For now, content yourself with some top tips from the man himself on adding some London swagger to your vestiary arsenal this season:
Stop With the Whole Three-Season Rubbish
"That's for amateurs and department stores. You will look far, far better in something with a little more heft. It will drape better. It will last longer. You can have glorious evenings of debauchery in it and spill all manner of things on it and it will survive. Go for something in the 12-oz. to 13-oz. range if you really want that city Brit look. For the really good stuff, look to Dormeuil for cloth.

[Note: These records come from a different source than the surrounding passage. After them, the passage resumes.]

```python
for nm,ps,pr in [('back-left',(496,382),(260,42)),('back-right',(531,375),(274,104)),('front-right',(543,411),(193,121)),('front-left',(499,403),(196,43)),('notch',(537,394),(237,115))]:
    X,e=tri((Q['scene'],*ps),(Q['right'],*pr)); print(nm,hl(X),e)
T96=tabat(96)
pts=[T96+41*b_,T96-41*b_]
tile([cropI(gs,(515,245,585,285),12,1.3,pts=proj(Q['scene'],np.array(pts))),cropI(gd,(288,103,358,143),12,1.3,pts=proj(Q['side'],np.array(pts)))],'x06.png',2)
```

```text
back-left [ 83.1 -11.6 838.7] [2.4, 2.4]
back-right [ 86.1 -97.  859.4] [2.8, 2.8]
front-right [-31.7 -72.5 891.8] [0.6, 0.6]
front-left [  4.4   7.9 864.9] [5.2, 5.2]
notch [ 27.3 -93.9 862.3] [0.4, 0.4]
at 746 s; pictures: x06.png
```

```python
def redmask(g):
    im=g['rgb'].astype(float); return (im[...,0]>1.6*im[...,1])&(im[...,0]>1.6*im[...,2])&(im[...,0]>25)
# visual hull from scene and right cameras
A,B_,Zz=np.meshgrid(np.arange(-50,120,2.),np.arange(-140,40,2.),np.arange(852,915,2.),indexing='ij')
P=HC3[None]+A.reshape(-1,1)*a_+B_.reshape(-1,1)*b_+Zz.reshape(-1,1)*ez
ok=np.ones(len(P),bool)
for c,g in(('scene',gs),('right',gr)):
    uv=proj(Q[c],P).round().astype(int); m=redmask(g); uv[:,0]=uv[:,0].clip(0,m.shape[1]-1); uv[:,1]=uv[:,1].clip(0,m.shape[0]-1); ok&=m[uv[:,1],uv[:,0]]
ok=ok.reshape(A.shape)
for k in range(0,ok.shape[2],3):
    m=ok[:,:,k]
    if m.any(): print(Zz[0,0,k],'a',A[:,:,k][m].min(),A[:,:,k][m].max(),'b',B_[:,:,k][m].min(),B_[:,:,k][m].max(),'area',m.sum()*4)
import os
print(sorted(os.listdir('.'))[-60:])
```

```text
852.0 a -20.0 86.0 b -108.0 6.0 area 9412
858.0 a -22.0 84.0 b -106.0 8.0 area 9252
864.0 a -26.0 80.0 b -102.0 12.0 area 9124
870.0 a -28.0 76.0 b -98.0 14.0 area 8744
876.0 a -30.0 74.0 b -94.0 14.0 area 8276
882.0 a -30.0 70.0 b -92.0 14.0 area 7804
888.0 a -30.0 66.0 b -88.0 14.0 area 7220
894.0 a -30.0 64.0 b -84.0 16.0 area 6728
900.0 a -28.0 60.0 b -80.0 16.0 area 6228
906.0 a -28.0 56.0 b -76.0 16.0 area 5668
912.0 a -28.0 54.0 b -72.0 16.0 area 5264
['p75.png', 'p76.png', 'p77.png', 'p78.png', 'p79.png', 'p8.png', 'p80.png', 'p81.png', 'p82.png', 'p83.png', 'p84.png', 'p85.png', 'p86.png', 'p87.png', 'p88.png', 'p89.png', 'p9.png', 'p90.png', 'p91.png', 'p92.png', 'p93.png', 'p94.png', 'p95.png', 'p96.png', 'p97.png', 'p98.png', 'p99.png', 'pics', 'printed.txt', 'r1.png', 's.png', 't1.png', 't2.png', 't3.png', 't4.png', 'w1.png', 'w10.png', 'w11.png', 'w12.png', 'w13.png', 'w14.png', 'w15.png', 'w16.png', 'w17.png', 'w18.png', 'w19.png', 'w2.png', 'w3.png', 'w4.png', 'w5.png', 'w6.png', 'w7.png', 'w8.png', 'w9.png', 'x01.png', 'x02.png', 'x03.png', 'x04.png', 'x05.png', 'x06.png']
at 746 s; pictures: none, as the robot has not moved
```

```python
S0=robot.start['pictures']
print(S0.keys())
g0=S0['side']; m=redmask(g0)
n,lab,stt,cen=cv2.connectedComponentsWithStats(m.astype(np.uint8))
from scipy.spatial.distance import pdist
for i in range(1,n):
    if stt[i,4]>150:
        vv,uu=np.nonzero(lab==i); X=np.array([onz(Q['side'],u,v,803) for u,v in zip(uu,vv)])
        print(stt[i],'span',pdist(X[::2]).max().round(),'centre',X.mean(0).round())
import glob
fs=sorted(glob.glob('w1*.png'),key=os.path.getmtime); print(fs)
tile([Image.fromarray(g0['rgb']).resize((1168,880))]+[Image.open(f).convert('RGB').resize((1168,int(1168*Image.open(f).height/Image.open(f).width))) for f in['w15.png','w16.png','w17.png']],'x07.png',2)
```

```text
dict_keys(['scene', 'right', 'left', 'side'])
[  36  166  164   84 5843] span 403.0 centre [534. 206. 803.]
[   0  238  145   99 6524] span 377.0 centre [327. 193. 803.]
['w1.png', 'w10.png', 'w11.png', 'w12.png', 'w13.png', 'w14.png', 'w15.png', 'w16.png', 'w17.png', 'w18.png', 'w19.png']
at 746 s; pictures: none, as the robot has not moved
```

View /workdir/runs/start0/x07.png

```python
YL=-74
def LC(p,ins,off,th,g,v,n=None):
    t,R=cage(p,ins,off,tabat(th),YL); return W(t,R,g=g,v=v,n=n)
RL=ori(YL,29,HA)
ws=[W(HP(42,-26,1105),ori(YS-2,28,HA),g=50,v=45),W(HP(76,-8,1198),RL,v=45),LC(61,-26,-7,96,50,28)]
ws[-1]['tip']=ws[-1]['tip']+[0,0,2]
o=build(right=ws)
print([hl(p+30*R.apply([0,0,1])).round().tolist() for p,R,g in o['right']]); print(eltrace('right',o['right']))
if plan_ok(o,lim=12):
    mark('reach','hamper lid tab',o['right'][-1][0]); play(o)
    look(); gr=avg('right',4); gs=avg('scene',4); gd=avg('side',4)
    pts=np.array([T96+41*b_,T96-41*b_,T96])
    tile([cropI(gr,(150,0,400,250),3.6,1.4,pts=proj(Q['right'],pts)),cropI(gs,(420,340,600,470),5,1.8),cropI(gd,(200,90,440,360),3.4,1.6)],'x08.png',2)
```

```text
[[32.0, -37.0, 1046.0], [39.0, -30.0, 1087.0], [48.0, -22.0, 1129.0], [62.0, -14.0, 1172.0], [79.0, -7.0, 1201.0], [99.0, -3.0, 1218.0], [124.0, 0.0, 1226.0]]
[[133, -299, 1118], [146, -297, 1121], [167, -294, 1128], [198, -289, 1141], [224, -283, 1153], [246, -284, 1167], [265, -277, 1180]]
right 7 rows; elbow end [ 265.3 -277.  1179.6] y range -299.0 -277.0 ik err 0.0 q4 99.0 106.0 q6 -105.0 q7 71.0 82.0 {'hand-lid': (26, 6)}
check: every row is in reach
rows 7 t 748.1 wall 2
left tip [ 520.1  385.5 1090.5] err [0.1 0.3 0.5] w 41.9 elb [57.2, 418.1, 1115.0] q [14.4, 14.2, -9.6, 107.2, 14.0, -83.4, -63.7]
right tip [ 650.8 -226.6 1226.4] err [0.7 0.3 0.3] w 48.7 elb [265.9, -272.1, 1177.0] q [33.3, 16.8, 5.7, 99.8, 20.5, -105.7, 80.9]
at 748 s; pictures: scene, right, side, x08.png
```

They started making it in 1842, and despite being French they have always made it in England. Where the best cloth comes from. Of course."
Add Some Punch, But Be Judicious
"Stripes are optional. As is flannel. But if you can find it, add a little color either in the stripe, check, lining or detail. But be careful with that — metrosexual man is dead, and you also don't want to look like Coco the Clown. So seek sage advice and counsel before you end up messing up that classic dark blue jacket with red stitching everywhere."
Get Your Tweed Game Up
"Yes your mate can brag about how he got his 100% cashmere Loro Piana overcoat at a 90% discount last season for a pittance even though it’s worth bazillions. But who cares. And if it really was worth that why the f*ck would they sell it for nothing? Anyway. Tweed. Get some. The proper stuff. Not the namby pamby cashmere impressions. Go for 16-oz. to 21-oz. and you’ll be set for two things: -20 in New York City with just a scarf, gloves and a good pair of boots, and also that shooting invitation from Holland & Holland you’ve been angling for. Once you have the tweed, give Guy over there a call and tell him Duncan sent you."
Get Thee a Brolly (That’s Brit speak for umbrella)
"A proper one is often what separates the men from the boys. There's nothing worse than a fine outfit devalued by a $10 umbrella. No excuses. And if you know the right man you can color-coordinate with your outfit. Of course, it has to have the structural integrity of a Sherman tank along with the lines and looks of Elle MacPherson. Brigg make some fine ones. As do we. And if you really know the right man, of course, for a fee you can be well prepared for that duel at dawn when the young lady's more regular squeeze comes home half an hour early." (Ed. note: Neither InsideHook nor Mr. Quinn endorse infidelity and/or umbrella-sparring. We do appreciate a bit of cheeky British banter, though.)